The EU eased sanctions imposed after the Andijan killings, and the World Bank reversed a decision to suspend loans to Uzbekistan.
At the same time, relations with Moscow became less warm, with Uzbekistan in 2009 criticising plans for a Russian base in neighbouring Kyrgyzstan.
President Karimov's uncompromising policies have also at times created friction between Uzbekistan and other Central Asian countries, and Uzbekistan has been wary of moves towards closer political integration.
Islam Karimov has dominated the leadership since 1989 when he rose to be Communist Party leader in then Soviet Uzbekistan. The following year he became Uzbek president and continued in the post after independence.
A referendum held in 1995 extended his term until 2000 when he won the presidential elections unopposed. A further referendum in 2002 extended the presidential term from five to seven years, but the expiry of his term in January 2007 went largely unnoticed. He gained another term following elections in December 2007 which opponents dismissed as a sham.
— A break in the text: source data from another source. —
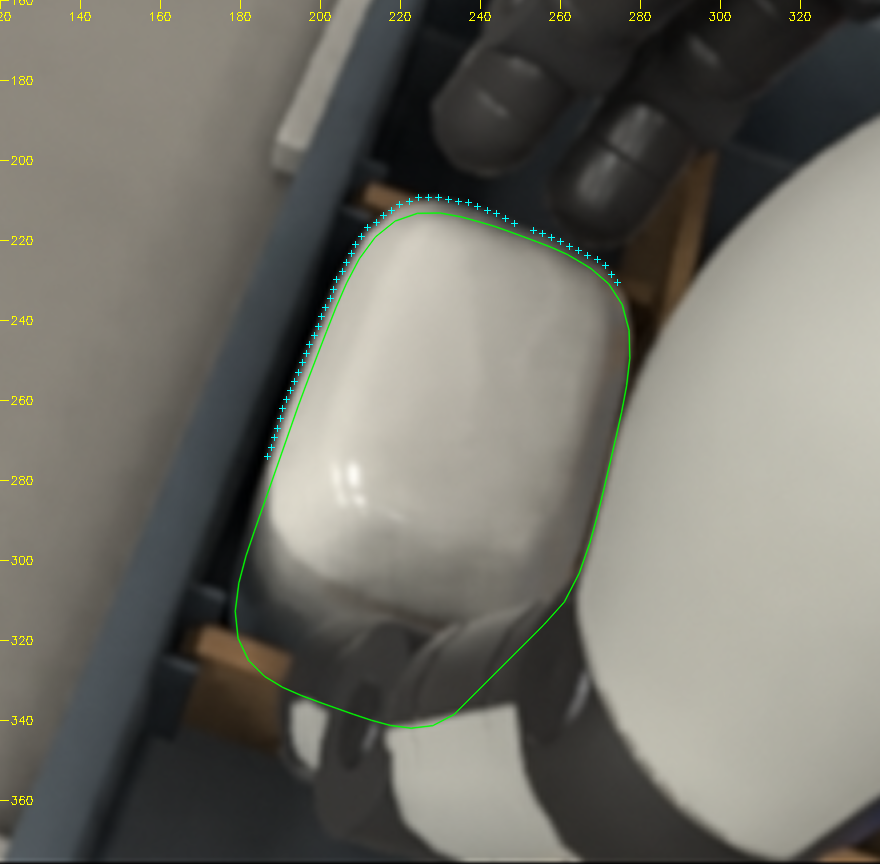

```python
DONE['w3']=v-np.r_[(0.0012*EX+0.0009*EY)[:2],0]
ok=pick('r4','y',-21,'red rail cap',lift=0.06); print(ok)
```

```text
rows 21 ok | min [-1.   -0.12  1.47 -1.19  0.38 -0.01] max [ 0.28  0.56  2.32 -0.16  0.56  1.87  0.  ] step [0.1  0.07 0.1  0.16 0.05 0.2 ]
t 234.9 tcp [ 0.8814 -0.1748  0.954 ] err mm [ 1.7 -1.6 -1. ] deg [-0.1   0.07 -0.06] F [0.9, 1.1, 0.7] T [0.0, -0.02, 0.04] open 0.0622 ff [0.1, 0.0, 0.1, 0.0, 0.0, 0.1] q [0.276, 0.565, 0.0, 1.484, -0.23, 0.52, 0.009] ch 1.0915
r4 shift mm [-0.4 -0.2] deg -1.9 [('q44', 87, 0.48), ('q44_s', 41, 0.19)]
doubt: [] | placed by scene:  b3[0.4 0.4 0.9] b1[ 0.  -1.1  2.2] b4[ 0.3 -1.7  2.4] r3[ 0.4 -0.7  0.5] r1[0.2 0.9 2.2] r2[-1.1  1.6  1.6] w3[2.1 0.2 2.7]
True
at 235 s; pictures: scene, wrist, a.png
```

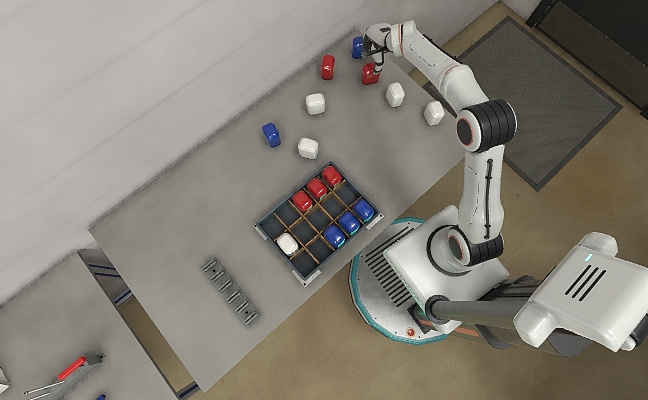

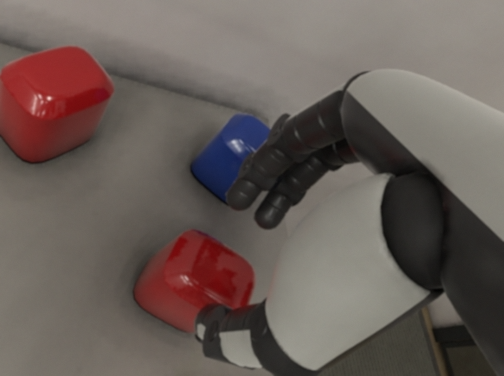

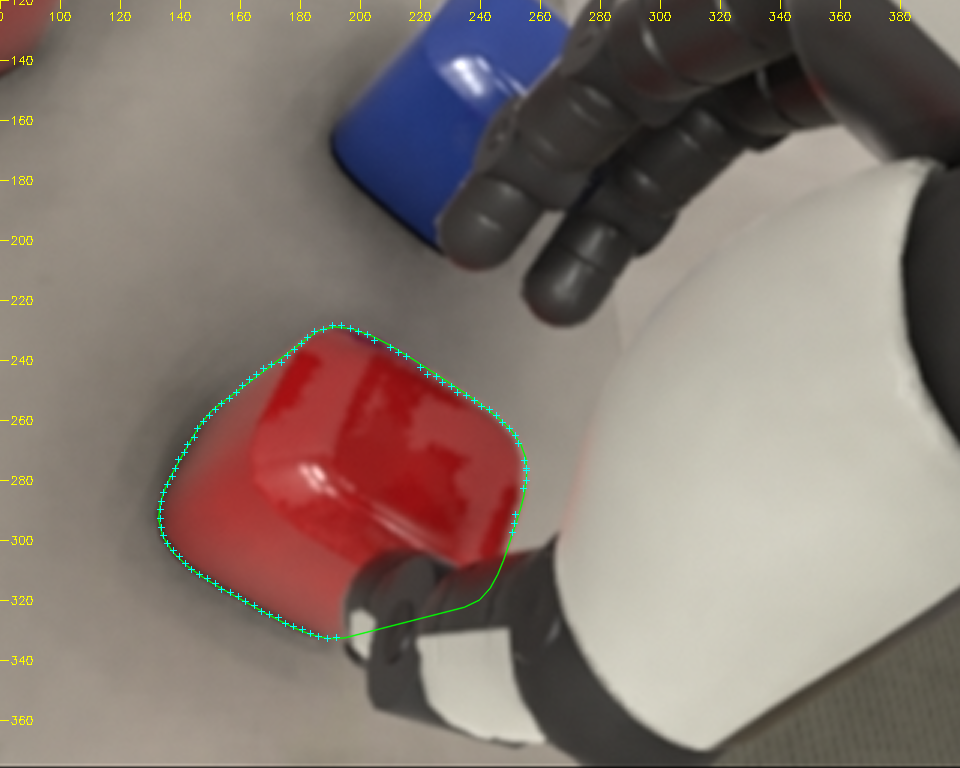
Mr Karimov takes a ruthlessly authoritarian approach to all forms of opposition. The few Western observers who monitored parliamentary elections in 2004 condemned them as having failed to meet international standards and pointed out that all the candidates supported the president.
Mr Karimov has been accused of using the perceived threat of Islamic militancy to justify his style of leadership. Observers say the combination of ruthless repression and poor living standards provides fertile breeding ground for violent resistance in a volatile region.
Mr Karimov was born in 1938 in the central town of Samarkand and is an economist by profession. He held various senior posts in Soviet Uzbekistan, including finance minister and first secretary of the Uzbek Communist Party Central Committee.
The state maintains tight control of the media. Despite a constitutional ban on censorship and guarantees of press freedom, media rights body Reporters Without Borders said in 2007 that "arrests, internment and blocked websites" were routine for journalists.
In the aftermath of deadly unrest in the eastern city of Andijan in 2005, reporters were expelled from the area and foreign TV news broadcasts were blocked. The BBC's coverage of the uprising led to the closure of the corporation's bureau in Tashkent some months later.
Pre-publication censorship of the press by the state was abolished in 2002, but self-censorship is widespread. A 2007 law holds media bodies responsible for the objectivity of their output.
The US-based Committee to Protect Journalists says many Uzbeks rely on foreign sources - including Russian TV, the BBC and other broadcasters - as a counterpoint to the stifled domestic news media. The government controls much of the printing and distribution infrastructure.
Private TV and radio stations operate alongside state-run broadcasters. Foreign channels are carried via cable TV, which is widely available.
Uzbekistan had around 2.2 million internet users by 2008, according to officials. Reporters Without Borders says the government blocks access to most of the independent websites that deal with Uzbek affairs.